これを見ていると、100メートルくらい離れていてもノールを見つけられる自信が出てくる。


「な、何で迎えに来てくれねぇんだよ…。
 オレ、本気で待ってたのに…。」

「ノール、たまには人に合わせた方がいいこともあるよ?
 今のうちに実技の会場も確認しておいた方がいいよ。」

「ちぇ〜。
 …オレは第2練武場だな。
 エマはどうなんだ?」

「私?
 私はジョアンと同じで第1の方よ。
 結局ミックとノールは最後までバラバラか…。
 残念ね…。」

「くっ!
 またしてもジョアンに……。」

「何か言った?」

「い、いいや、何も……。」


ノールが照れ隠しをしているのがよく分かる。
流石のジョアンもノールがエマに好意を抱いているのは分かっていた。
だからこういう時、知らない振りをしているジョアンはいつも苦笑いをする。
まったく、内面事情ってのはつくづく難しい問題だと思う。


「…そういえばさ、ミック。
 昨日言ってたアレ、見事に出てただろ?」

「うん、本当にビックリしたよ。
 あそこで点数稼げたのは大きそうだね。
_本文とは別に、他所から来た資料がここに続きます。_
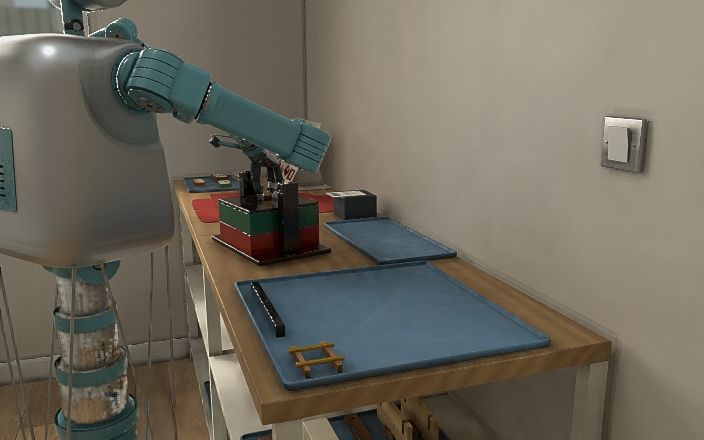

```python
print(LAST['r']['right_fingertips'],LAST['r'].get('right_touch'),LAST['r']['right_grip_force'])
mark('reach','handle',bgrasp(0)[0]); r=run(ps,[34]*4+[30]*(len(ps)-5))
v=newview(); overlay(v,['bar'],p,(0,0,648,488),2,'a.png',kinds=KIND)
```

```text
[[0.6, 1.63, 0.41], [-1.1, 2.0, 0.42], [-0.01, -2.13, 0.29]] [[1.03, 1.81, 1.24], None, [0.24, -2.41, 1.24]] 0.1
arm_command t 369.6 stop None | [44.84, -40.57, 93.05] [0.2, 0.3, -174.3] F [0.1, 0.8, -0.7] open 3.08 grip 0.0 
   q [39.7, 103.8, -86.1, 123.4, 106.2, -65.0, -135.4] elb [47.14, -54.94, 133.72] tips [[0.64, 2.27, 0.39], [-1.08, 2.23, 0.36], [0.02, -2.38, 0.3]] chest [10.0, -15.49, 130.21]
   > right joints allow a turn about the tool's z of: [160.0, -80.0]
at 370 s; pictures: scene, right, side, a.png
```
」

「?
 何の話?」

「ん?
 あぁ、昨日ミックと試験に出るところの予想をしてたんだよ。
 俺が獣人の魔法との関わりの歴史が狙われるって言ってて…。
 ミックは魔導回路の辺りってさ。
 で、結局俺の勝ちってわけ。」

「あぁ、酷ぇ!!
 何でオレも誘ってくれなかったんだよ!」

「ノールは朝早く勉強するためにもう寝るって言って、一日中寝てたらしいじゃん。
 そうやって君のお母さんが言ってたよ?
 ジョアンの家から帰ってるときに偶然会ってね。」

「…そ、そんなこともあったような…。」

「それで寝坊とか、本当におめでたいやつだよな。」

「う、うるさいなぁ!
 オレはオレなりに睡眠学習をしてたんだよ!」

「ふふふっ。
 ノールらしいわね。」

「…そうかな。」

「何勘違いしてるんだよ。
 明らかな皮肉だよ?」

「あーもぅ、うるさいうるさい!
 …とにかく!
 実技のための確認をしておこうぜ!」


…やっぱりノールをいじるのは楽しい。
子どもみたいな反応をしてくるのが、いつもの荒っぽさからは想像できない。
そのギャップを楽しむのが僕ら3人の共通の趣味?みたいなものだ。